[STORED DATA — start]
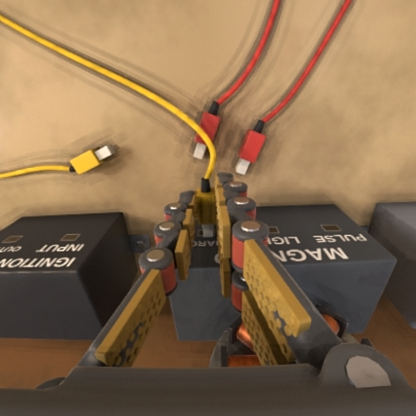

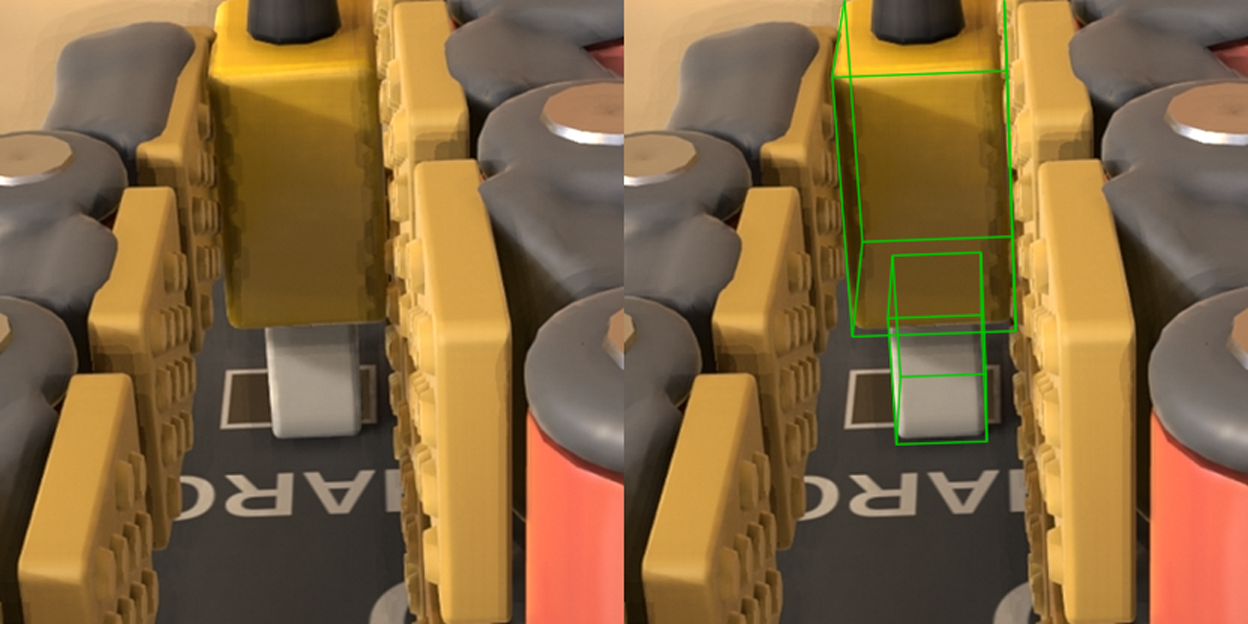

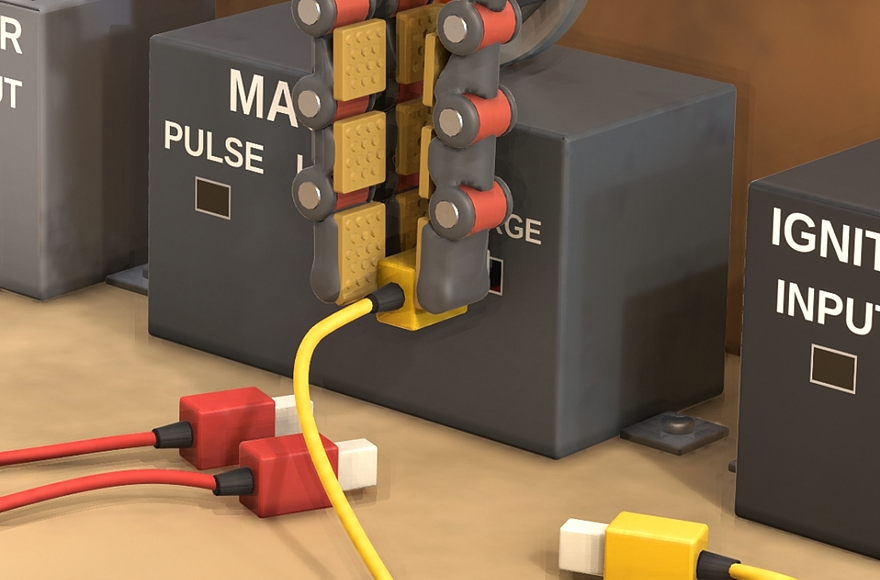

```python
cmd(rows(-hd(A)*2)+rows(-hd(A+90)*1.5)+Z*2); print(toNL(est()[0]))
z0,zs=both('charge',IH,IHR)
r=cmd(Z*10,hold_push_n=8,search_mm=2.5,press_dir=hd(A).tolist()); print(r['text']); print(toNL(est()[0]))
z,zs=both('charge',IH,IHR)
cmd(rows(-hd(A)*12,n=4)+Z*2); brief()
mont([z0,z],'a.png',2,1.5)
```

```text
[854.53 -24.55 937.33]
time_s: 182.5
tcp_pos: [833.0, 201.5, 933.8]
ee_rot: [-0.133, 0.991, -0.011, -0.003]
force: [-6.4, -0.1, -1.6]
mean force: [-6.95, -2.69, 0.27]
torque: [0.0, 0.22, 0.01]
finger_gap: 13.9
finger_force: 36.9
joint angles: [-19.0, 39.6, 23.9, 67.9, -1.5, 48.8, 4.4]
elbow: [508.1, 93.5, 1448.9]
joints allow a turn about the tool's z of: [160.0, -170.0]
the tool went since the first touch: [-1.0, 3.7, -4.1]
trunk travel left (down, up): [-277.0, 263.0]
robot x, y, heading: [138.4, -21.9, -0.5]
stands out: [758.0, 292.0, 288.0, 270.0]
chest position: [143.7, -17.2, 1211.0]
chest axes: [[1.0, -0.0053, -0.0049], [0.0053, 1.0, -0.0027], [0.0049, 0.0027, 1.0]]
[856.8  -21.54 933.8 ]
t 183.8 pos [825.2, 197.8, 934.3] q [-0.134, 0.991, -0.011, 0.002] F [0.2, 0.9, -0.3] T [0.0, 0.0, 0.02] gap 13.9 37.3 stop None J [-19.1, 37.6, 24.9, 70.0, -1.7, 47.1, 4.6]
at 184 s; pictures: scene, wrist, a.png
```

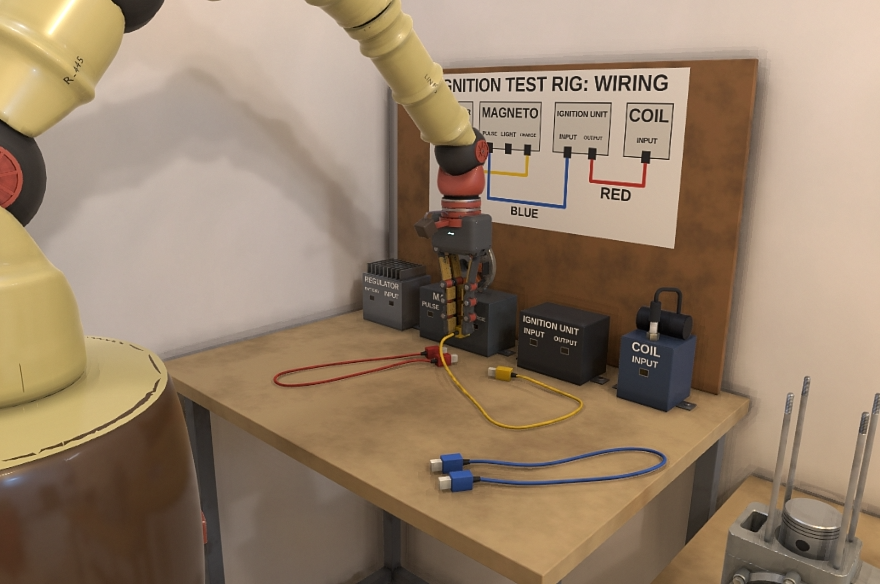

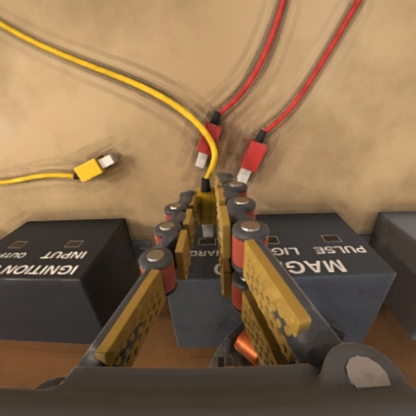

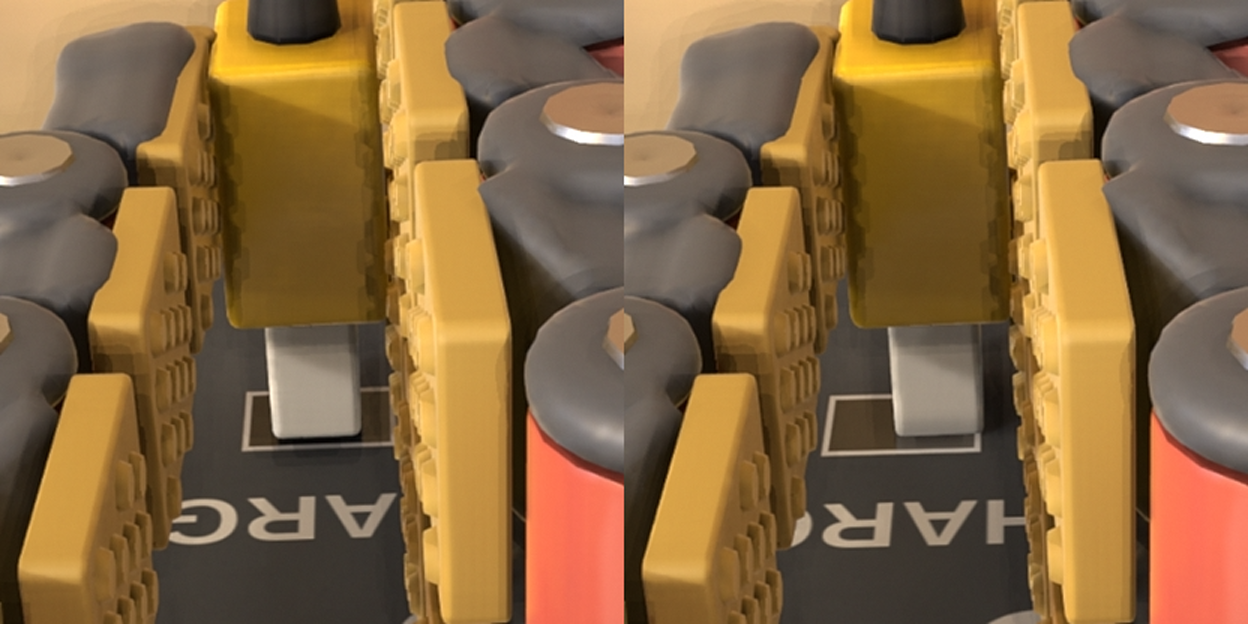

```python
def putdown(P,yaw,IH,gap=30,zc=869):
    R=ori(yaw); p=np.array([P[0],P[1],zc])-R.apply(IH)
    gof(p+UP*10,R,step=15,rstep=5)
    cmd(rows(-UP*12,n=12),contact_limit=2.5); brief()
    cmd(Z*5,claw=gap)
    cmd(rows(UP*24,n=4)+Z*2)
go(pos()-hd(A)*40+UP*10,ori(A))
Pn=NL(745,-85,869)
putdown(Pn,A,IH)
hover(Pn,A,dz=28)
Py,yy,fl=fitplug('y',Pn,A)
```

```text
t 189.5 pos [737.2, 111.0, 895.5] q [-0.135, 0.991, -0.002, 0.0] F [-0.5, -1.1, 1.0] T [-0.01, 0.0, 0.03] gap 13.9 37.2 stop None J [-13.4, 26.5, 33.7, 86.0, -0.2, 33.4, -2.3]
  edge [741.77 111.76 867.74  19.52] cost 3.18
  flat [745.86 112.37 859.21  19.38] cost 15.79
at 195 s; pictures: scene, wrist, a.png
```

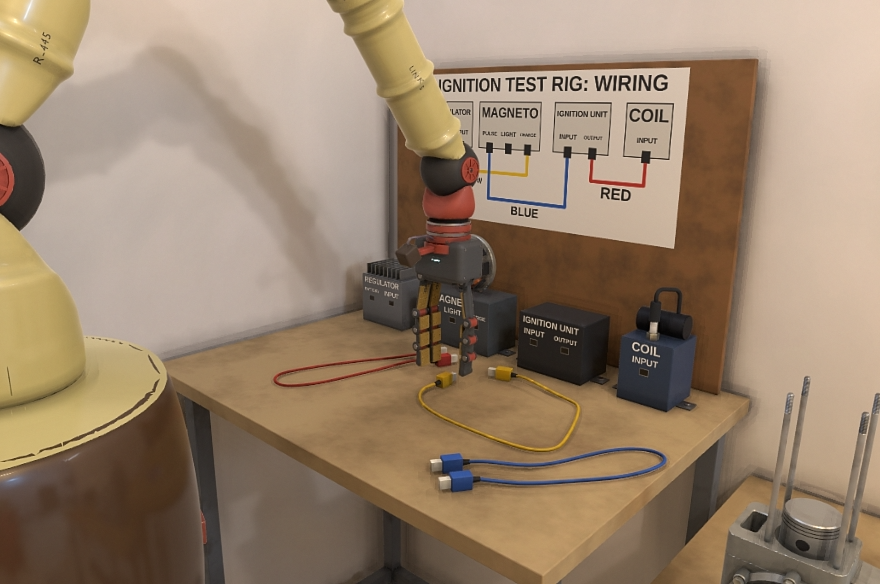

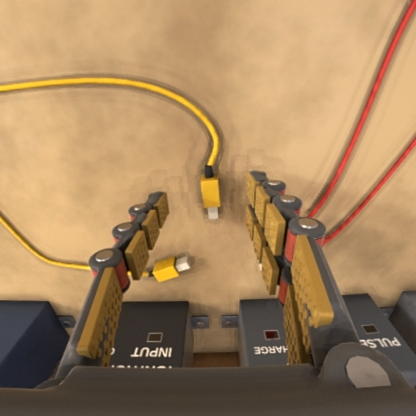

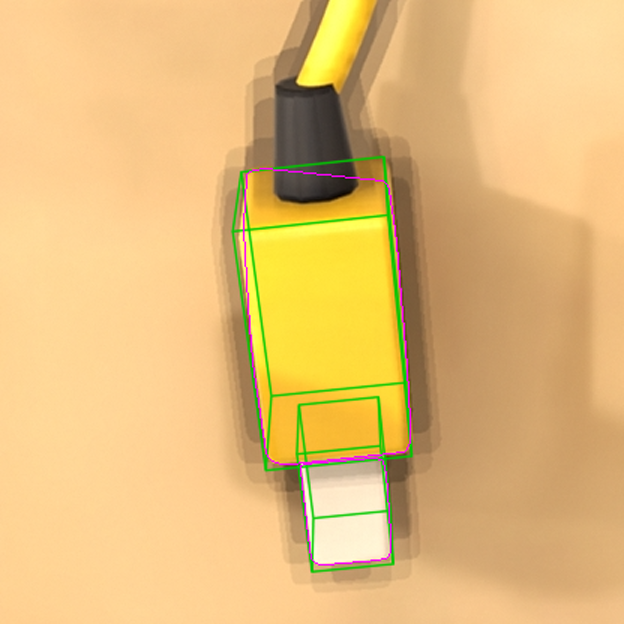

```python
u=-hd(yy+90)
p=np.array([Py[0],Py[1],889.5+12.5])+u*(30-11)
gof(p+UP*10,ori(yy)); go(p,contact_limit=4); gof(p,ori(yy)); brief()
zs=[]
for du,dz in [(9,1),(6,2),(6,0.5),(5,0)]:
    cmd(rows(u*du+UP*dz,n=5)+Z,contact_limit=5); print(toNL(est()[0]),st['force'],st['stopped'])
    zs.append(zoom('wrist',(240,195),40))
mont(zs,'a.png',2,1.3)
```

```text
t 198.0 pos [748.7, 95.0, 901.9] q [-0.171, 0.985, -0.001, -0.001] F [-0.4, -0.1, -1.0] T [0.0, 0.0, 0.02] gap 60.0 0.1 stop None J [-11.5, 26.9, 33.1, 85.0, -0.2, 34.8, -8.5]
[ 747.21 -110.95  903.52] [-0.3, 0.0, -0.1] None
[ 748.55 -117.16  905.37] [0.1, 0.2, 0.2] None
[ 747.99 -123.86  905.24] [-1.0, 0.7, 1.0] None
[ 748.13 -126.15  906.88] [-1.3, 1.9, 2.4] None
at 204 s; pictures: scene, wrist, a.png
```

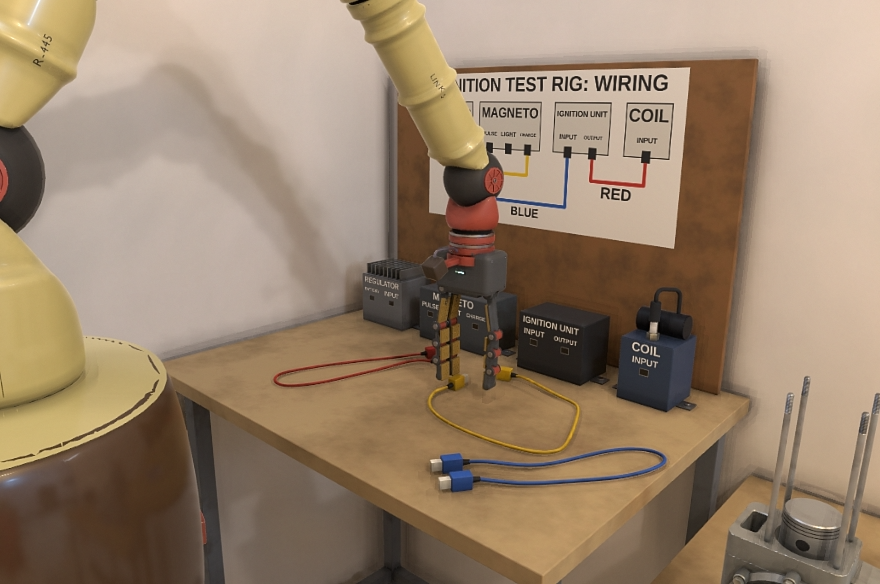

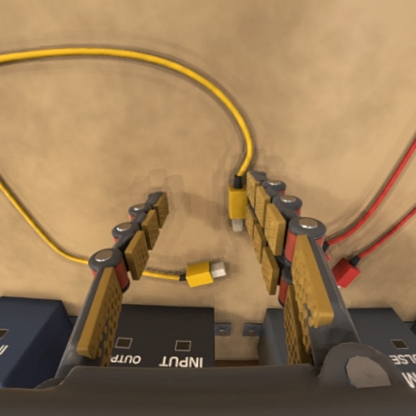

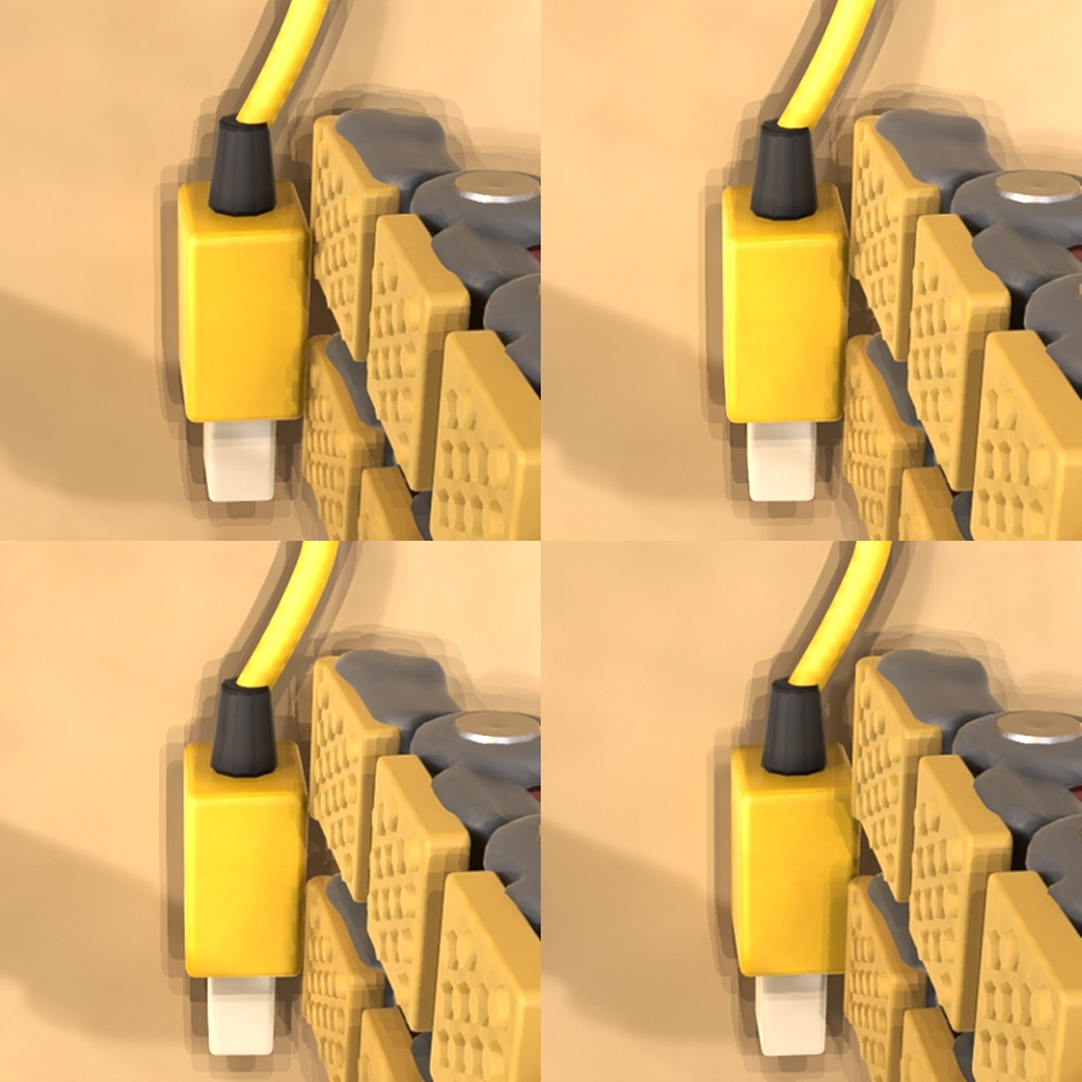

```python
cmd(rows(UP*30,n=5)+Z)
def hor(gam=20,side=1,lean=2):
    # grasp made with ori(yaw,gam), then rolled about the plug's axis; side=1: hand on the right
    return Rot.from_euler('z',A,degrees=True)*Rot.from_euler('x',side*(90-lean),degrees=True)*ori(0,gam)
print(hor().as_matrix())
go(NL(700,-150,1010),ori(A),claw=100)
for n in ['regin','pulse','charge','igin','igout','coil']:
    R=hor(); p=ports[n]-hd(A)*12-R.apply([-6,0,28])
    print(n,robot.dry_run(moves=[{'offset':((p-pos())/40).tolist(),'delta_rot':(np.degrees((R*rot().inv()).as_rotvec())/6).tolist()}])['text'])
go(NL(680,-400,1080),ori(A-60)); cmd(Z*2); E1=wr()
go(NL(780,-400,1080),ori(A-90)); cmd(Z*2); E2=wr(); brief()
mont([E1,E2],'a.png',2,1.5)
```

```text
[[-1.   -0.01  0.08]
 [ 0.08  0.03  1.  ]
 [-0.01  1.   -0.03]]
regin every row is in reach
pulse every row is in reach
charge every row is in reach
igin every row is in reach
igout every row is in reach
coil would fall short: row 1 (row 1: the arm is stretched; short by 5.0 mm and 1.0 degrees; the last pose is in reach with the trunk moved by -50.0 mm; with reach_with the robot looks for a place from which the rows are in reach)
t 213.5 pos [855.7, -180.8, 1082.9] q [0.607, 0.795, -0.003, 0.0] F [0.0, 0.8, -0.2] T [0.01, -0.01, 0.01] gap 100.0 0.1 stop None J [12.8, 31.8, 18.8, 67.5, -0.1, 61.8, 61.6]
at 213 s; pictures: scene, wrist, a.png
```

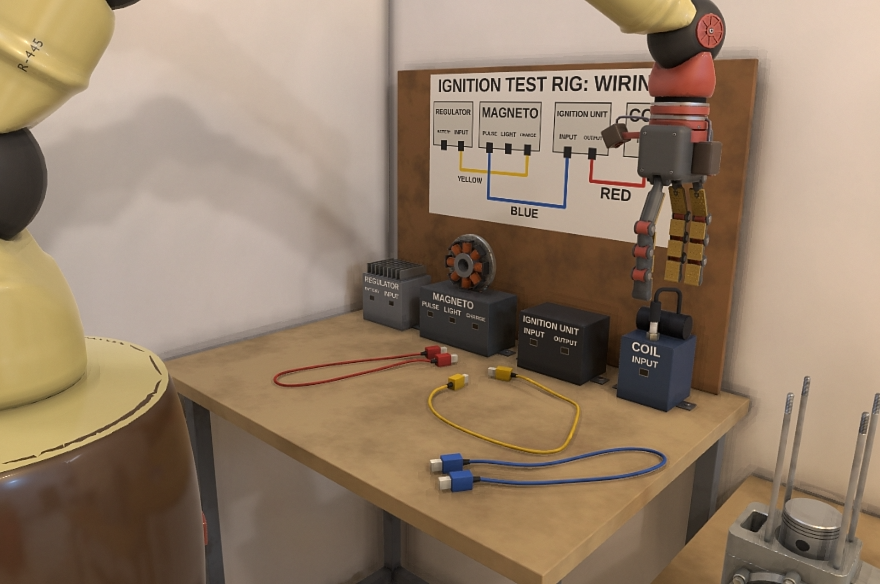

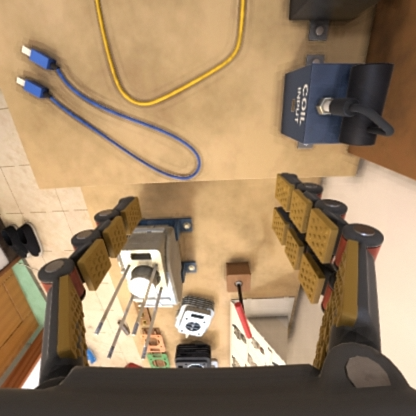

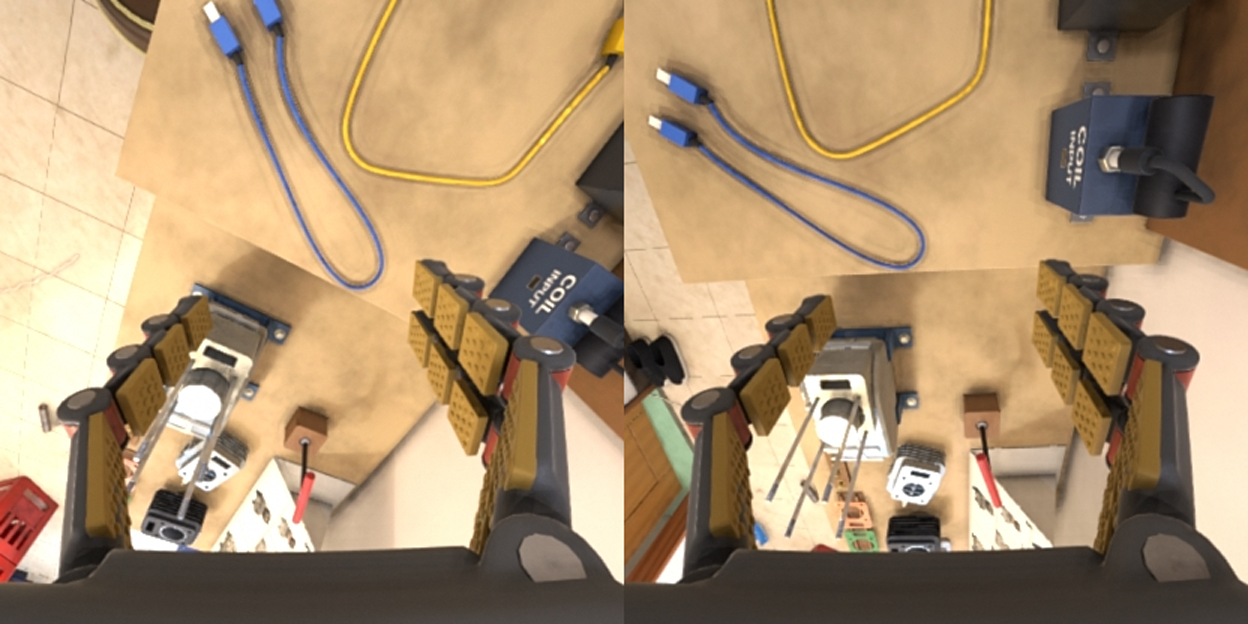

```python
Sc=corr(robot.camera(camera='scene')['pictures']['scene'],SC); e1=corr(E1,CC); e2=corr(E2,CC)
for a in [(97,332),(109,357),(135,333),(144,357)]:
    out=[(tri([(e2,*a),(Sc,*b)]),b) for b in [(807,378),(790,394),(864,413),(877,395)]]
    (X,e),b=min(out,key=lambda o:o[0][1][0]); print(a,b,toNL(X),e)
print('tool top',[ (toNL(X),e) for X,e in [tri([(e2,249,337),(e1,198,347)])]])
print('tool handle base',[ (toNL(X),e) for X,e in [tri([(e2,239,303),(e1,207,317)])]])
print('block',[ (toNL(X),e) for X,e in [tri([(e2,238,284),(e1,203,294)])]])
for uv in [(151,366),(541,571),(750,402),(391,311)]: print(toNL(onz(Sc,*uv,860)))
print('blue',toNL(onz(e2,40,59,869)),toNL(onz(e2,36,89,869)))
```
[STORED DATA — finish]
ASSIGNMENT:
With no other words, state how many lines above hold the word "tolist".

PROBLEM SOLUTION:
2